The report came after 14 witnesses testified during 10 hearings before the committee, which looked into misconduct and worker safety at the Kaneohe facility.

Some issues in the report:

» The top six overtime earners received a total of about $200,000 in overtime in fiscal year 2013, which was about 6.7 percent of the hospital’s $3 million overtime budget.

» The hospital spent $530,000 in 2011 to create a psychiatric intensive care unit that was closed within months after a patient attacked an employee and has been used only a few times since for low-risk patients.

» The associate chief nurse has six relatives and the director of nursing has five relatives working at the hospital.

» Only one person monitors 140 security cameras.

» The hospital lacks procedures to alert the public of escapes.

The report said the State Hospital has a longstanding problem with keeping a safe work environment for workers and if the problem is not addressed, a fatality will occur at the hospital.

"There are very significant problems at the Hawaii State Hospital, all of which can be fixed," said Sen. Josh Green, co-chairman of the committee. "But it’s going to take a change in the culture."

The Senate committee began hearings in March after hospital workers raised concerns about working conditions last November. More than 600 people work at the hospital, which has about 170 patient beds, but averages close to 200 patients.

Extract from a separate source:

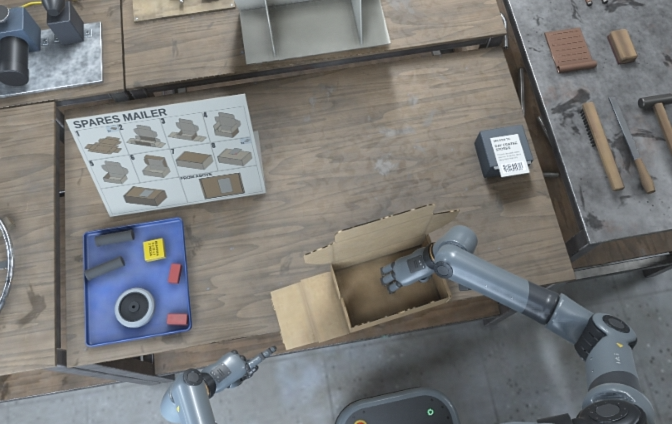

The committee’s report includes more than 20 recommendations to improve conditions for patients and staff and to protect the community.

The recommendations include sending high-risk or violent patients to the mainland for treatment and consider fencing the campus perimeter to prevent escapes.

Sen. Clayton Hee, committee co-chairman, said the Department of Health recently implemented a policy to send the most dangerous patients to the mainland and since 2010, two have been sent to South Carolina.

According to the report, only about 5 percent — or 10 patients — are so violent they create a greater danger at the hospital and sending them to the mainland would create a safer environment and save the state about $350 a day. It costs $657.97 a day to care for one patient at the hospital.

The report will be given to senators Thursday during a special session convened for judicial nominations.

Green said improvements won’t be accomplished overnight, but he vowed to work on implementing the recommendations as long as he’s chairman of the Health Committee.

Janice Okubo, DOH spokeswoman, said the department is encouraged by the report and hopes it leads to more state funding.

She said the hospital needs money to replace the Goddard Building, a ward no longer being used, with a building that can house more patients.

Kalford Keanu Jr., 37, a psychiatric technician who said employees fear retaliation from management and need better training for handling violent patients, liked the recommendations in the report.

Keanu was injured last October while trying to stop a patient-on-patient attack and plans to return to work in January.

"I like helping out the patients," he said. "It’s a lot easier to care for the patients when you don’t have to worry about the leadership targeting you."

Hee said there already have been changes at the hospital. He said policies are being implemented for more transparent hiring procedures and a new administrator was hired.

"There’s a cultural shift because now people know," he said.